In another venue, I mentioned that, thanks to Project Gutenberg, I am at the moment reading Treasure Island.

For the first time.

And loving it.

…which is something of a surprise.

See, I downloaded Treasure Island because I figured it would be an easy book to put down. Which is to say, the perfect book to be “reading” while I’m actually supposed to be writing.

I had a reason for this opinion.

Sometime back pre-teen, I was given a copy of Treasure Island in a box-full of books handed down from my cousin, Davey Crockett (Well. From my cousin David. Who dressed like Davey Crockett whenever possible and once even managed to wear a coonskin cap and Indian moccasins into church.). Besides Treasure Island, there was Kim and Kidnapped and Robinson Crusoe and The Prince and the Pauper, Tom Sawyer, Huckleberry Finn, The Last of the Mohicans, and who knows what all else.

I was quite a reader as a kid, and I dove right in.

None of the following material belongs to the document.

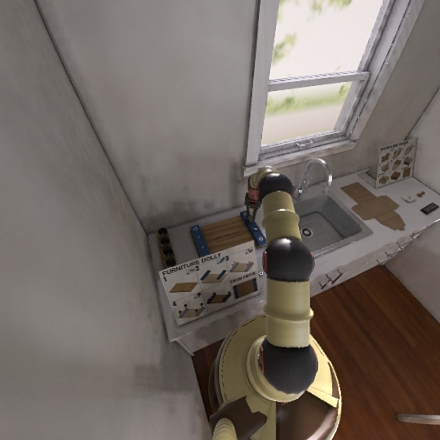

Tom Sawyer was…ok, and I had similar feelings for Huck Finn. The Last of the Mohicans didn’t make much sense, but I read it anyway.

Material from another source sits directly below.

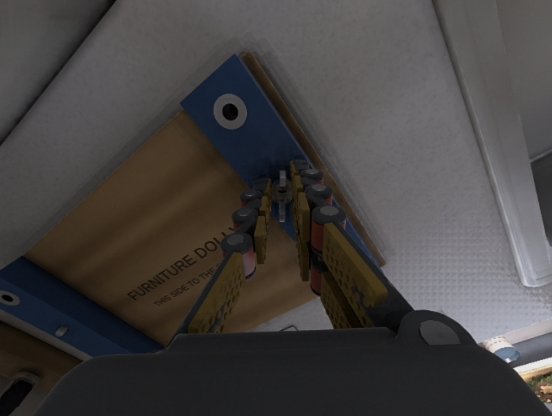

Then, I picked up Treasure Island — and bounced.

Hard.

I tried to keep going, but my reading soul rebelled. I put Treasure Island aside for later and dove back into the box.

And in quick succession bounced equally hard off of Robinson Crusoe, Kim, and Kidnapped.

Happily for me, The Prince and the Pauper was still in the box waiting to be discovered, like Hope. That book, I read until I could recite whole passages. Until the binding broke and I nagged my grandmother to glue it back together for me. I read it more often than I read Jane Eyre, another favorite of about that time, along with The Three Musketeers and The Count of Monte Cristo.

I did, finally, many, many years later read Robinson Crusoe. If it hadn’t been required for a class, I wouldn’t have finished it that time, either. Silly sort of book. And that experience confirmed me in my opinion of Kim and Kidnapped, by association. And Treasure Island, too.

Reading it now, I can’t spot the reason why I bounced so hard. It gets on its bike from the very first word and just keeps riding. There are some words that I certainly wouldn’t have known, but there were certainly strange and unknown words in The Prince and the Pauper, so that wasn’t the problem. It may simply have been that I found the narrator’s voice dull, or — well, who knows, at this point.

But, I wonder, you know, if I ought to go on over to Project Gutenberg and download, oh — Kim, and maybe Kidnapped, too.